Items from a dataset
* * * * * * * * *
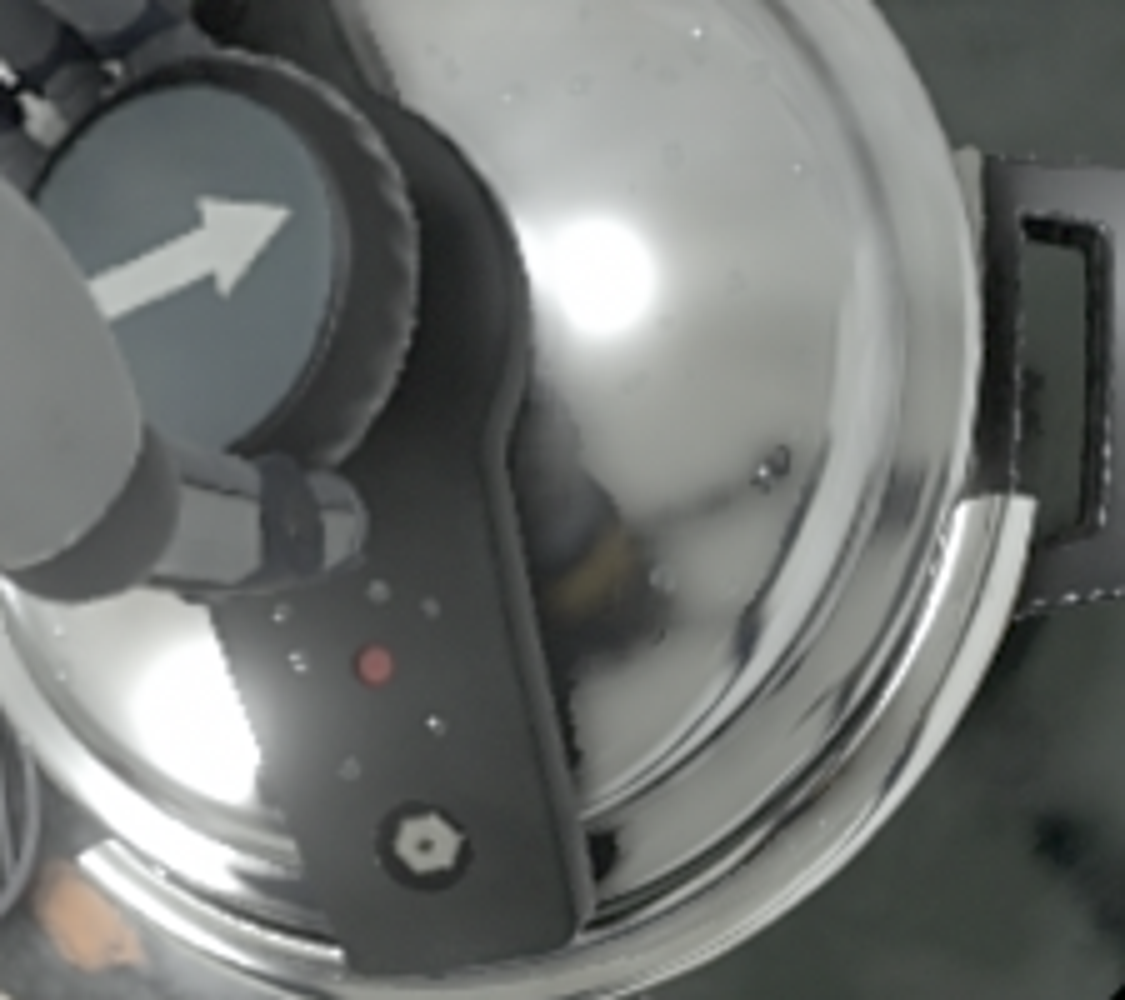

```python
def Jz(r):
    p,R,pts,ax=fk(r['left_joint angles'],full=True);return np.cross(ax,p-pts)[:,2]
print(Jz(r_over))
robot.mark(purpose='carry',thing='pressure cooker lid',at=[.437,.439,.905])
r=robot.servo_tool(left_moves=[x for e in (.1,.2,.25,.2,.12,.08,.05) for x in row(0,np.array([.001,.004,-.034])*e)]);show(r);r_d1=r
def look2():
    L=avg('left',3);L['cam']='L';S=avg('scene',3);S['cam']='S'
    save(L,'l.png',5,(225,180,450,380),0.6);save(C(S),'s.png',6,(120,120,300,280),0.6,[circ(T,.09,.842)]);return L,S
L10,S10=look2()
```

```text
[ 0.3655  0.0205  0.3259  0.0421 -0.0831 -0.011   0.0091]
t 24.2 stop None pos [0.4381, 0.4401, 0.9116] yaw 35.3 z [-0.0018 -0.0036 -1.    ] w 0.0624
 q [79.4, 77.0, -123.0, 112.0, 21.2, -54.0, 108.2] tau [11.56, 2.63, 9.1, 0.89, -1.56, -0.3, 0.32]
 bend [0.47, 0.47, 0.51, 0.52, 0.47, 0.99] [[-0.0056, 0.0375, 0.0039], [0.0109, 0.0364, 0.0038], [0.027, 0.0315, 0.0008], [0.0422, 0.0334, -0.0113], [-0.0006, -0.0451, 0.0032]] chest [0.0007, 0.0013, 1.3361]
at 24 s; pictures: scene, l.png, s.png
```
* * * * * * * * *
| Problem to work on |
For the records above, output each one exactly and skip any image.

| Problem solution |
```python
def Jz(r):
    p,R,pts,ax=fk(r['left_joint angles'],full=True);return np.cross(ax,p-pts)[:,2]
print(Jz(r_over))
robot.mark(purpose='carry',thing='pressure cooker lid',at=[.437,.439,.905])
r=robot.servo_tool(left_moves=[x for e in (.1,.2,.25,.2,.12,.08,.05) for x in row(0,np.array([.001,.004,-.034])*e)]);show(r);r_d1=r
def look2():
    L=avg('left',3);L['cam']='L';S=avg('scene',3);S['cam']='S'
    save(L,'l.png',5,(225,180,450,380),0.6);save(C(S),'s.png',6,(120,120,300,280),0.6,[circ(T,.09,.842)]);return L,S
L10,S10=look2()
```

```text
[ 0.3655  0.0205  0.3259  0.0421 -0.0831 -0.011   0.0091]
t 24.2 stop None pos [0.4381, 0.4401, 0.9116] yaw 35.3 z [-0.0018 -0.0036 -1.    ] w 0.0624
 q [79.4, 77.0, -123.0, 112.0, 21.2, -54.0, 108.2] tau [11.56, 2.63, 9.1, 0.89, -1.56, -0.3, 0.32]
 bend [0.47, 0.47, 0.51, 0.52, 0.47, 0.99] [[-0.0056, 0.0375, 0.0039], [0.0109, 0.0364, 0.0038], [0.027, 0.0315, 0.0008], [0.0422, 0.0334, -0.0113], [-0.0006, -0.0451, 0.0032]] chest [0.0007, 0.0013, 1.3361]
at 24 s; pictures: scene, l.png, s.png
```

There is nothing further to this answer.